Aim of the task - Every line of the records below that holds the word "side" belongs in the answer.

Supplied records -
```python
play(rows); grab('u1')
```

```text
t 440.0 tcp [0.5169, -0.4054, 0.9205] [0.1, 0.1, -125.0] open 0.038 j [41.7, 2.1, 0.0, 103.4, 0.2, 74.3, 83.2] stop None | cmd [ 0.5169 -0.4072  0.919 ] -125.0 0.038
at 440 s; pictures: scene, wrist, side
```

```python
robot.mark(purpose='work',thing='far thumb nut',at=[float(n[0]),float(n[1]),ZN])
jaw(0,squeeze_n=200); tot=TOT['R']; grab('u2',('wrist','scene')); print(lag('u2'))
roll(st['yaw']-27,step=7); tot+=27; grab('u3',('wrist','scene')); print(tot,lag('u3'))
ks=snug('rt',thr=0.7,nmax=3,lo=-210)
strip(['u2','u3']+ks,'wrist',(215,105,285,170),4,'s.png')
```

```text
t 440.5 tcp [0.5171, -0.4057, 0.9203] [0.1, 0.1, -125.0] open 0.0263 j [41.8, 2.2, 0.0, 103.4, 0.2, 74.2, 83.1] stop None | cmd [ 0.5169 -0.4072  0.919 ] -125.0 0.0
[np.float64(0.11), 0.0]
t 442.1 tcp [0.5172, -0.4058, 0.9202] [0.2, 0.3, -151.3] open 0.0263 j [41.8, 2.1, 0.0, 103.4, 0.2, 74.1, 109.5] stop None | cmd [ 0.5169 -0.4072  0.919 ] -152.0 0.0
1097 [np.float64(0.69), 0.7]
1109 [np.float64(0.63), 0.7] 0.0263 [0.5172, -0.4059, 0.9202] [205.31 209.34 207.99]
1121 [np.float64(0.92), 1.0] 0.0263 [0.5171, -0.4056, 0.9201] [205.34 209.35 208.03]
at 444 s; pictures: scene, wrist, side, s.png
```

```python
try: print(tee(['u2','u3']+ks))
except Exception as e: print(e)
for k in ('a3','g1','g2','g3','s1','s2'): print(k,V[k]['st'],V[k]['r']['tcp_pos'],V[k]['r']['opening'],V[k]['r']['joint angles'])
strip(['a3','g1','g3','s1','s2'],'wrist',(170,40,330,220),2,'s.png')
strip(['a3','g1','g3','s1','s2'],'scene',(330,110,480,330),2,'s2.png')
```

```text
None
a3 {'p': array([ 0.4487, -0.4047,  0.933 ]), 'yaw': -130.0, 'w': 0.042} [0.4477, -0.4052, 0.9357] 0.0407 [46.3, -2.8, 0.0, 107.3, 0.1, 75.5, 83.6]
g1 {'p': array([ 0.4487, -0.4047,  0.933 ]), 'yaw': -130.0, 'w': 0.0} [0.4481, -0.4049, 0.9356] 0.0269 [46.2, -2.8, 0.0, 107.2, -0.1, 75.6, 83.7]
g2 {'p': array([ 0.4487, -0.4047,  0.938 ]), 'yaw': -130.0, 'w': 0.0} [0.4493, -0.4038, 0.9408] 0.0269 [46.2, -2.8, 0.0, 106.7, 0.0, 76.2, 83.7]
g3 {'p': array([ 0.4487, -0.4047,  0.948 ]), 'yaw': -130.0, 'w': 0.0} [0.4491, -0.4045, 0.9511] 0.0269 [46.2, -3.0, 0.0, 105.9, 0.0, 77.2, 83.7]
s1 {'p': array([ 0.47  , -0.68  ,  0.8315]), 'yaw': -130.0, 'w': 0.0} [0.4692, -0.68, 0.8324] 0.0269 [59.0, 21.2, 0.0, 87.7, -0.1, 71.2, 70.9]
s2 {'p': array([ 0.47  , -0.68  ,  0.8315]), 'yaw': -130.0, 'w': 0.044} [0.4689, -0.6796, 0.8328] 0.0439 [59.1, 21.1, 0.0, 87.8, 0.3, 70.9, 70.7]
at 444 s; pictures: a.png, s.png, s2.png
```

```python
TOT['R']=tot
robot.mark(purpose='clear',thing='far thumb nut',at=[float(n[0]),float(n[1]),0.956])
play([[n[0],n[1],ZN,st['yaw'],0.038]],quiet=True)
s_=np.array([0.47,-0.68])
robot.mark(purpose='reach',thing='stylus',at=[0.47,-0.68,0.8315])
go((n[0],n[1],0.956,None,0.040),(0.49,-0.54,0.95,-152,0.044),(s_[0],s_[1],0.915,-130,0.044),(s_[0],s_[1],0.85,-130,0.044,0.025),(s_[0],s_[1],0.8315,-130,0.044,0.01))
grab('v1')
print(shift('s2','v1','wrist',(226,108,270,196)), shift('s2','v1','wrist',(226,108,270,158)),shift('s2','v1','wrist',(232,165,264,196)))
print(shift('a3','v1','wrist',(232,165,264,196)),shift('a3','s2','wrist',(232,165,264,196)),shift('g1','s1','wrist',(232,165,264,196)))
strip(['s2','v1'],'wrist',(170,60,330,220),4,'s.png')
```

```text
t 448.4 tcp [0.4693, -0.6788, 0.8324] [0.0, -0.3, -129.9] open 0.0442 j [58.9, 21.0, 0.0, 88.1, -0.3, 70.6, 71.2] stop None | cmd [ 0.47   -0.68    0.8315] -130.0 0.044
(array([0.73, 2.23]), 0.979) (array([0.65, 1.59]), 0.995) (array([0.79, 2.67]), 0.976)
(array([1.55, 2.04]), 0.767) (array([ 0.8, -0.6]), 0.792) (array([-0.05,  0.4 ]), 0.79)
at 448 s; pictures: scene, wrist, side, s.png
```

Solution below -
at 440 s; pictures: scene, wrist, side
at 444 s; pictures: scene, wrist, side, s.png
at 448 s; pictures: scene, wrist, side, s.png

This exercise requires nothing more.